|Title: Calculation of the Seakeeping Behaviour of a Jack-Up Vessel During the Jacking Sequence in Time Domain.
|Written by: Maximilian Liebert
|in: <em>ISOPE, Shanghai, China</em>. (2020).
Abstract: Offshore wind farms play a decisive role in the exit from fossil-fuel energy in Germany. These offshore wind turbines are oftentimes installed with jack-up vessels. At the site of operation these vessels lift their hull above the water surface by extending their jacking legs. The vessel´s seaway-induced motions at the moment of initial contact between leg and seabed define the critical dynamic structural loads onto the legs and the jacking mechanism, which have to be minimised. Therefore, an analysis of the seakeeping behaviour during the sensitive jacking sequence is required in the early design stage in order to define the vessel´s operational limits of sea state.
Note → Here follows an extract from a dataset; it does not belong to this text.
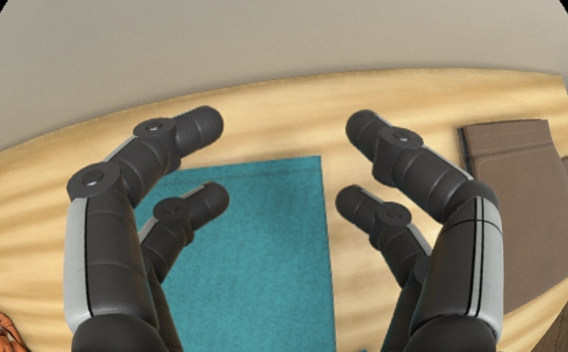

The ship design environment E4 is an open software framework, being developed by the Institute of Ship Design and Ship Safety, which provides various methods for the dynamic analysis of a digital twin of the actual ship. However, these methods are restricted to conventional ship-type structures whereas the analysis of the seakeeping behaviour during the jack-up process further requires a consideration of the jacking legs´ hydrodynamic influence. For a holistic analysis of the seakeeping behaviour, the forces onto the legs were thus accounted for by a Morison approach in the calculation of the required response amplitude operators. This paper presents the calculation of the vessel´s seakeeping behaviour in irregular waves in time domain on the basis of these modified RAOs. The applied method calculates the vessel´s response motions in six degrees of freedom. Since the roll motion tends to show the largest response amplitudes in a seaway this degree of freedom is calculated in a non-linear way with respect to the wave amplitude and the roll angle by solving its equation of motion. The motions in the residual degrees of freedom are calculated from the underlying linear response amplitude operators. The achieved results are validated by model tests of a jack-up vessel with extended legs in irregular long-crested waves. This extended method represents a quick computational tool for early design applications in order to determine limiting sea states for the jacking sequence, which is a major design aspect of such ships.